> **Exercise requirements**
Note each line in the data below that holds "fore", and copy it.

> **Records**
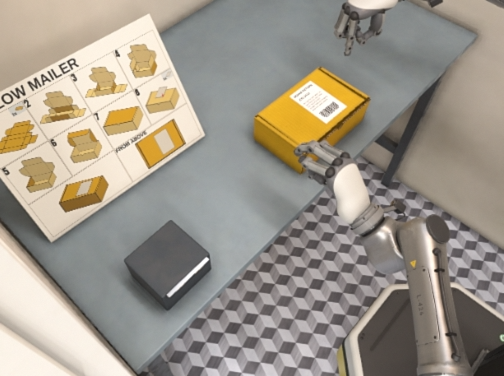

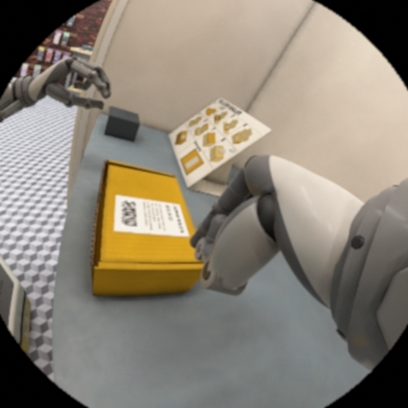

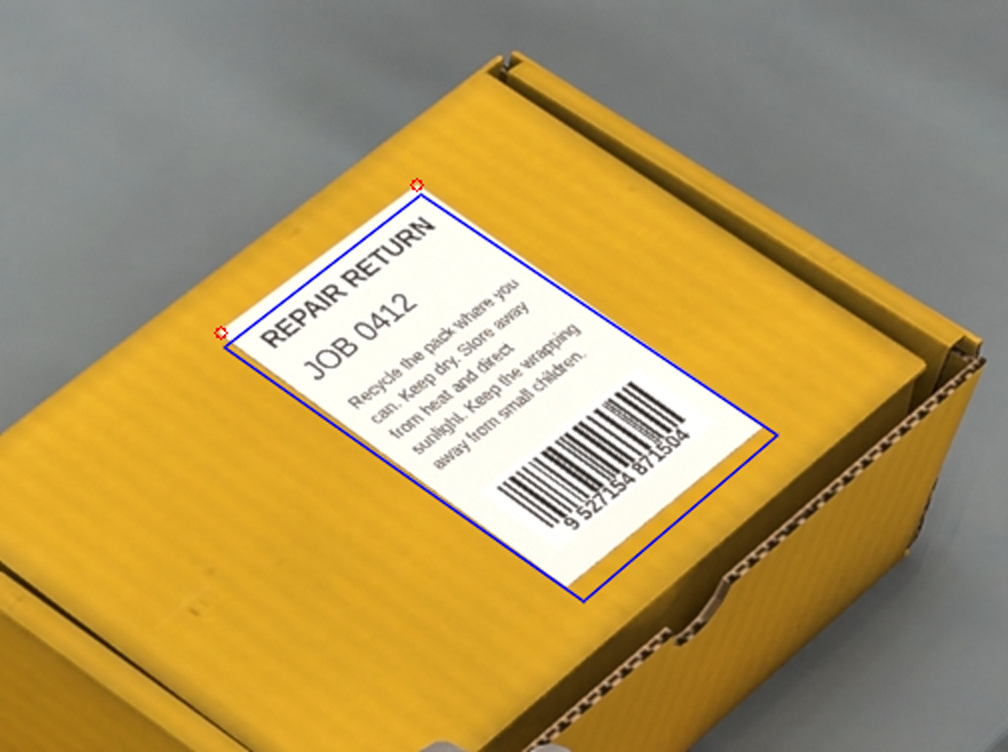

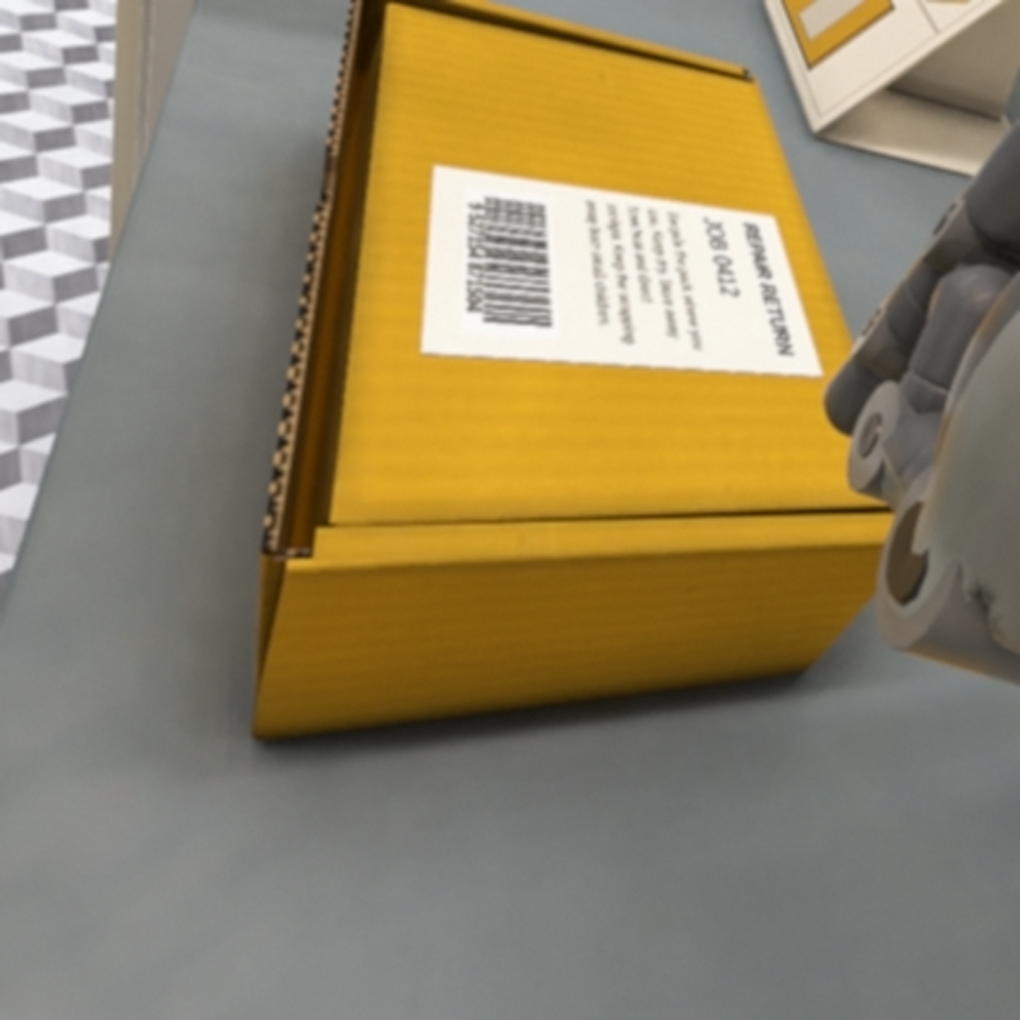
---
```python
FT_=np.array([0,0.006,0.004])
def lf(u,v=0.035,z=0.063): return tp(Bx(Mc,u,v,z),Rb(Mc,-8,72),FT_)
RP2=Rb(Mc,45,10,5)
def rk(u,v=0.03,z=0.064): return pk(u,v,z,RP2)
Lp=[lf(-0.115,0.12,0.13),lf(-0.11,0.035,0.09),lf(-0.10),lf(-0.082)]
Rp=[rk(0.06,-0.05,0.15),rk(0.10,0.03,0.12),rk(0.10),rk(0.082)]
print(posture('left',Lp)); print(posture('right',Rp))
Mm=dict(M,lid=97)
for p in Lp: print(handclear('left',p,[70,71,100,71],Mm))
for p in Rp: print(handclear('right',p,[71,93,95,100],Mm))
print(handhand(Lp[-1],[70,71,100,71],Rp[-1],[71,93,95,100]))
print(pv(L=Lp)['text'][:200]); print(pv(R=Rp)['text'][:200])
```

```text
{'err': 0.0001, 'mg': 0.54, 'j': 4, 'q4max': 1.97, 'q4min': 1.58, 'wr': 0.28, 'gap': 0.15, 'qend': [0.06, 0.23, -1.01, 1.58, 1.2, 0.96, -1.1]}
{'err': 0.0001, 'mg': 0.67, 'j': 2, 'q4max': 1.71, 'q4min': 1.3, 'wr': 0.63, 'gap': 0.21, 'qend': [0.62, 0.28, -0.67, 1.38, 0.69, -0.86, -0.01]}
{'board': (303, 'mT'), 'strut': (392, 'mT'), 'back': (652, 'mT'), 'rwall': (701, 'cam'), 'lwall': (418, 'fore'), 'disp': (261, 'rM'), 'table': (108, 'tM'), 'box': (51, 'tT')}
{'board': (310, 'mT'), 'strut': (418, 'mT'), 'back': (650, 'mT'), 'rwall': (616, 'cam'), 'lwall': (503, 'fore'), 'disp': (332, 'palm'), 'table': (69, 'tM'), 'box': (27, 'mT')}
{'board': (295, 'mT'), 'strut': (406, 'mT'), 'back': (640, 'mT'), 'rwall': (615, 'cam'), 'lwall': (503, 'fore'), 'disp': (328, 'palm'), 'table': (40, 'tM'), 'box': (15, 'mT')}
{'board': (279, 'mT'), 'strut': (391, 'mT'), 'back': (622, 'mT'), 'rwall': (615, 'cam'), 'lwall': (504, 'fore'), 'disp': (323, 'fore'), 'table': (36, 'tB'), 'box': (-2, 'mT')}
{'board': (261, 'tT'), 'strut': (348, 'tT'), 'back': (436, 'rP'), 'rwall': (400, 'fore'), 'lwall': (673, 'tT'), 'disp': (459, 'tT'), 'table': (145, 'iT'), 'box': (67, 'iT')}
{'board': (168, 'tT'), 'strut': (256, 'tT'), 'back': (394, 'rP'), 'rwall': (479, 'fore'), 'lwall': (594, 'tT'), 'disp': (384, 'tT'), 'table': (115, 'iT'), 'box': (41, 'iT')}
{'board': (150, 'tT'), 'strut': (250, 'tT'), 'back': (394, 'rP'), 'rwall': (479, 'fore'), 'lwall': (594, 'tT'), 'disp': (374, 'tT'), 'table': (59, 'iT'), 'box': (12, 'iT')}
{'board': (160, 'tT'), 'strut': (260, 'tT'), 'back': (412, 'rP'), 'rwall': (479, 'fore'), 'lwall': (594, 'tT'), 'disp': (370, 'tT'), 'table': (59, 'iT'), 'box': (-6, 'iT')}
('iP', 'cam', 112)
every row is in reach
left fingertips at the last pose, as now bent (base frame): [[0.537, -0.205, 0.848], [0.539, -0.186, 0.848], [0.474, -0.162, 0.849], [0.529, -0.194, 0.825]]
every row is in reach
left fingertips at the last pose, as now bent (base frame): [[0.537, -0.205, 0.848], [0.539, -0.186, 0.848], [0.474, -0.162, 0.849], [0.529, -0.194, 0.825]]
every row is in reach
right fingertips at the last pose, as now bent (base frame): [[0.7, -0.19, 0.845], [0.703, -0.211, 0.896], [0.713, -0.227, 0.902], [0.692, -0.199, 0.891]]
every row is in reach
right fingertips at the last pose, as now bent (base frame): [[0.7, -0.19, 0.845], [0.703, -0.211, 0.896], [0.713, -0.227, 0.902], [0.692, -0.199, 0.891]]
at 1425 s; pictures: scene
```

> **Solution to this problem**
{'board': (303, 'mT'), 'strut': (392, 'mT'), 'back': (652, 'mT'), 'rwall': (701, 'cam'), 'lwall': (418, 'fore'), 'disp': (261, 'rM'), 'table': (108, 'tM'), 'box': (51, 'tT')}
{'board': (310, 'mT'), 'strut': (418, 'mT'), 'back': (650, 'mT'), 'rwall': (616, 'cam'), 'lwall': (503, 'fore'), 'disp': (332, 'palm'), 'table': (69, 'tM'), 'box': (27, 'mT')}
{'board': (295, 'mT'), 'strut': (406, 'mT'), 'back': (640, 'mT'), 'rwall': (615, 'cam'), 'lwall': (503, 'fore'), 'disp': (328, 'palm'), 'table': (40, 'tM'), 'box': (15, 'mT')}
{'board': (279, 'mT'), 'strut': (391, 'mT'), 'back': (622, 'mT'), 'rwall': (615, 'cam'), 'lwall': (504, 'fore'), 'disp': (323, 'fore'), 'table': (36, 'tB'), 'box': (-2, 'mT')}
{'board': (261, 'tT'), 'strut': (348, 'tT'), 'back': (436, 'rP'), 'rwall': (400, 'fore'), 'lwall': (673, 'tT'), 'disp': (459, 'tT'), 'table': (145, 'iT'), 'box': (67, 'iT')}
{'board': (168, 'tT'), 'strut': (256, 'tT'), 'back': (394, 'rP'), 'rwall': (479, 'fore'), 'lwall': (594, 'tT'), 'disp': (384, 'tT'), 'table': (115, 'iT'), 'box': (41, 'iT')}
{'board': (150, 'tT'), 'strut': (250, 'tT'), 'back': (394, 'rP'), 'rwall': (479, 'fore'), 'lwall': (594, 'tT'), 'disp': (374, 'tT'), 'table': (59, 'iT'), 'box': (12, 'iT')}
{'board': (160, 'tT'), 'strut': (260, 'tT'), 'back': (412, 'rP'), 'rwall': (479, 'fore'), 'lwall': (594, 'tT'), 'disp': (370, 'tT'), 'table': (59, 'iT'), 'box': (-6, 'iT')}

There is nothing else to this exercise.